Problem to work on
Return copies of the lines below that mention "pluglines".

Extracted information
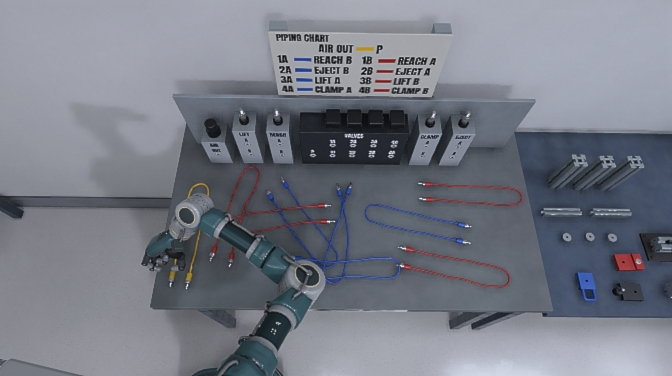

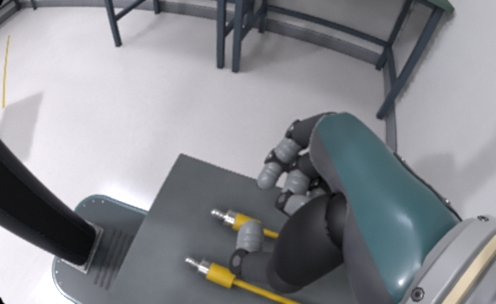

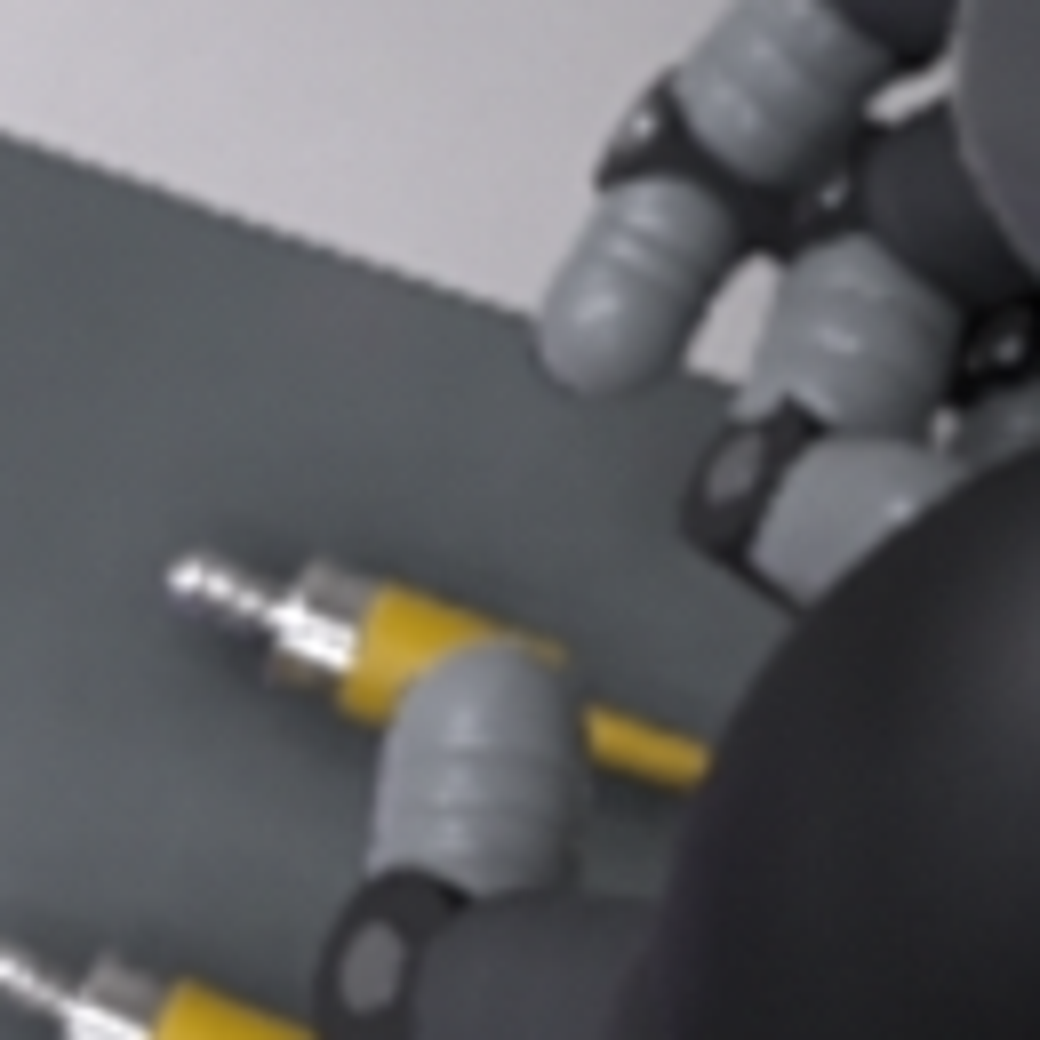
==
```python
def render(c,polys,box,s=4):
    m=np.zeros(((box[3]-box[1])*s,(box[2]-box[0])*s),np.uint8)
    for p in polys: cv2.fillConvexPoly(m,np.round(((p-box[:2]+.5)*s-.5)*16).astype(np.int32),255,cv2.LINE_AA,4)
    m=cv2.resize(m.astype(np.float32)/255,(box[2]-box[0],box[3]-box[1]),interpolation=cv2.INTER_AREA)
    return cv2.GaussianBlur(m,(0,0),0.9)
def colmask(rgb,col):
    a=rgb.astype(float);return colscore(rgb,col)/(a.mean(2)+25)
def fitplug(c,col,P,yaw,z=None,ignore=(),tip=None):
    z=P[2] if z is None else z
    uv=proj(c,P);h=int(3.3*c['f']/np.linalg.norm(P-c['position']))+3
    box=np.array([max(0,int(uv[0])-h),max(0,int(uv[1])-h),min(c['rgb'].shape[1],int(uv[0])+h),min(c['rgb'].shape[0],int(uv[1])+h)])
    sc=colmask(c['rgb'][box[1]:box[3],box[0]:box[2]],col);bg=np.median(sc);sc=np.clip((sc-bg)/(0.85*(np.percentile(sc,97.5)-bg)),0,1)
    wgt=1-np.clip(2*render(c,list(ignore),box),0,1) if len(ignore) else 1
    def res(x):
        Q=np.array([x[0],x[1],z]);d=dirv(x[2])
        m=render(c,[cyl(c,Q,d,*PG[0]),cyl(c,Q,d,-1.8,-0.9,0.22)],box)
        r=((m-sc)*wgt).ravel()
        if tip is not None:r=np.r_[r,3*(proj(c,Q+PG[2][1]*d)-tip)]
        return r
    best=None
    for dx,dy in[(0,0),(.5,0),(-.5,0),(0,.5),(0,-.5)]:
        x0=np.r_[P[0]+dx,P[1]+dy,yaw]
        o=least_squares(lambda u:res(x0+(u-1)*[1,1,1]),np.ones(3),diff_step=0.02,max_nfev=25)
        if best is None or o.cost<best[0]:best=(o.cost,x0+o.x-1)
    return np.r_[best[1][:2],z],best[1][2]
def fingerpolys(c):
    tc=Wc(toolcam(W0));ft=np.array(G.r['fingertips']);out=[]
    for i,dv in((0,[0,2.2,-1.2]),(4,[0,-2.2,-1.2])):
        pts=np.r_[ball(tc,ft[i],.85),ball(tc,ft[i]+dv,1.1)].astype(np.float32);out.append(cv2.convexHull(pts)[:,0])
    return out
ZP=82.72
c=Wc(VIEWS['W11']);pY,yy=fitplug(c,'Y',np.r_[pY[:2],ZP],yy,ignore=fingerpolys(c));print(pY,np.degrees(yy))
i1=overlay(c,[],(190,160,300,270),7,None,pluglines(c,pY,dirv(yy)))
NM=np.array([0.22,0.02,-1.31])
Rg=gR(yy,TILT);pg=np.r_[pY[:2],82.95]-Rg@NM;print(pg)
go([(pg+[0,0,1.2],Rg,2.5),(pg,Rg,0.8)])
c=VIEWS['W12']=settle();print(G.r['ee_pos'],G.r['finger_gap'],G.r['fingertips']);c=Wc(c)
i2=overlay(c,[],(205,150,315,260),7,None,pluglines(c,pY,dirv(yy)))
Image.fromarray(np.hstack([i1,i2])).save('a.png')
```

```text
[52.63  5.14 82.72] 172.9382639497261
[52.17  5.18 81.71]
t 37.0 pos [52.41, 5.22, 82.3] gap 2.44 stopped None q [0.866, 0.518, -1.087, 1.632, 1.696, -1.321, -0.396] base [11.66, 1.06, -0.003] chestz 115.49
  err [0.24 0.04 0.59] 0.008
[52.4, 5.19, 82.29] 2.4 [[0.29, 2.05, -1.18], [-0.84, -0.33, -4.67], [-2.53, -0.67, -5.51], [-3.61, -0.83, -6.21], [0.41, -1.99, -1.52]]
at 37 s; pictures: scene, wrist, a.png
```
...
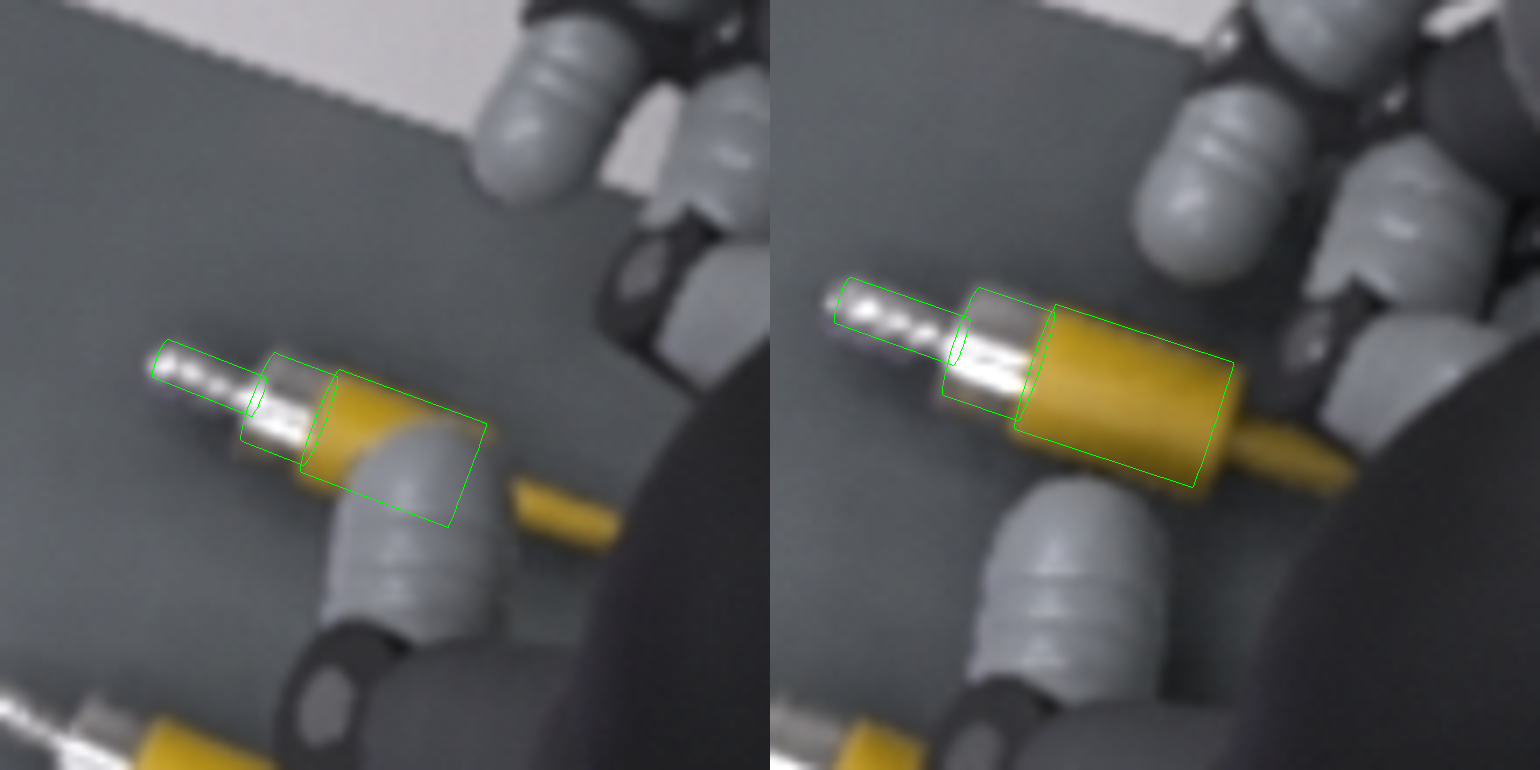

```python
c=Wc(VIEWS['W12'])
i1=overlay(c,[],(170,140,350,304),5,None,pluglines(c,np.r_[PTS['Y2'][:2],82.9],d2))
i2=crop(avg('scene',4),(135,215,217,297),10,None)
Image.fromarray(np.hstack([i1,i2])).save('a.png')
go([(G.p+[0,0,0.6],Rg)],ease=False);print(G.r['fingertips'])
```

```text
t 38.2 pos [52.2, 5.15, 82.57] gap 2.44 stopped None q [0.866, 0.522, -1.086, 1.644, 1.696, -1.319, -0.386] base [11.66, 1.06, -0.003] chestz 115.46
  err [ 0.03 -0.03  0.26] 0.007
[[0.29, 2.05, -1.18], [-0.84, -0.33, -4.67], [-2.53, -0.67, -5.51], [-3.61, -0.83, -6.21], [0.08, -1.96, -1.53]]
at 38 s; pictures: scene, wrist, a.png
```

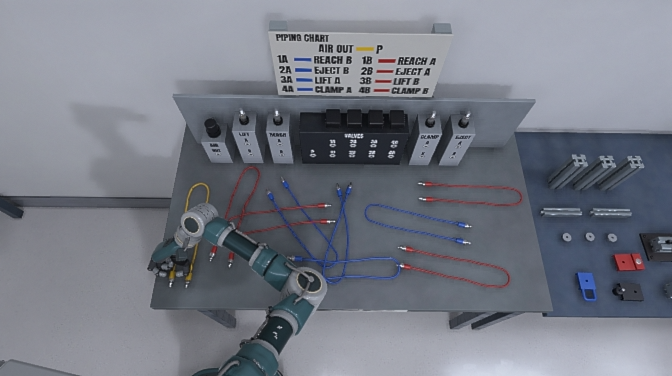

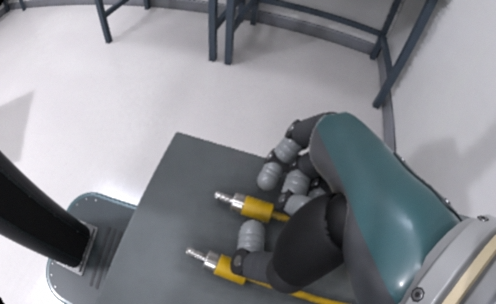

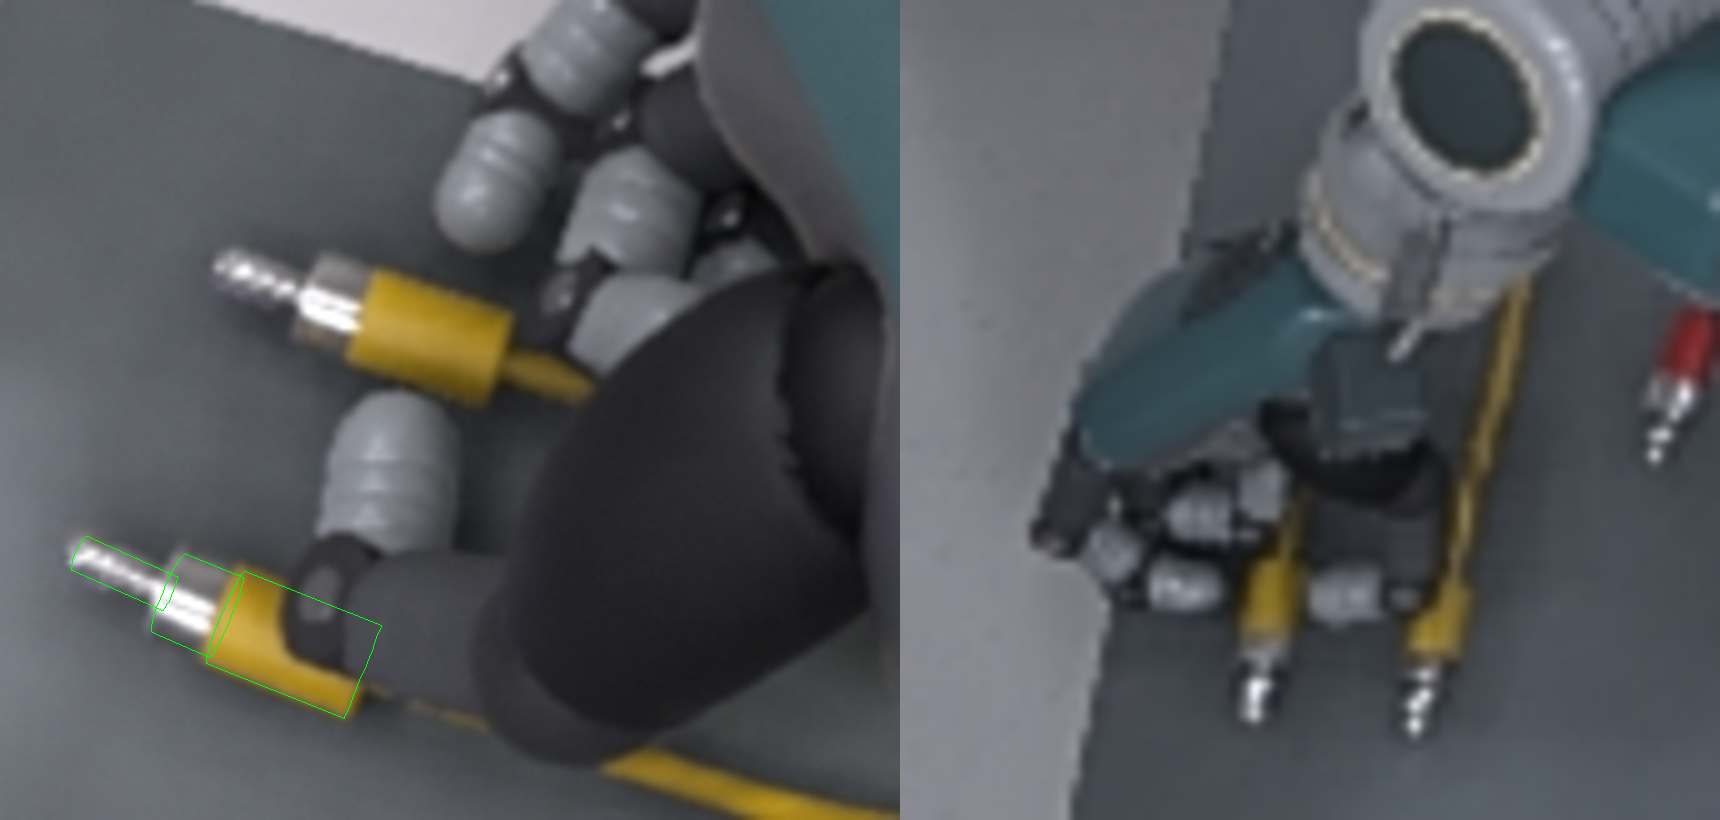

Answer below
i1=overlay(c,[],(190,160,300,270),7,None,pluglines(c,pY,dirv(yy)))
i2=overlay(c,[],(205,150,315,260),7,None,pluglines(c,pY,dirv(yy)))
i1=overlay(c,[],(170,140,350,304),5,None,pluglines(c,np.r_[PTS['Y2'][:2],82.9],d2))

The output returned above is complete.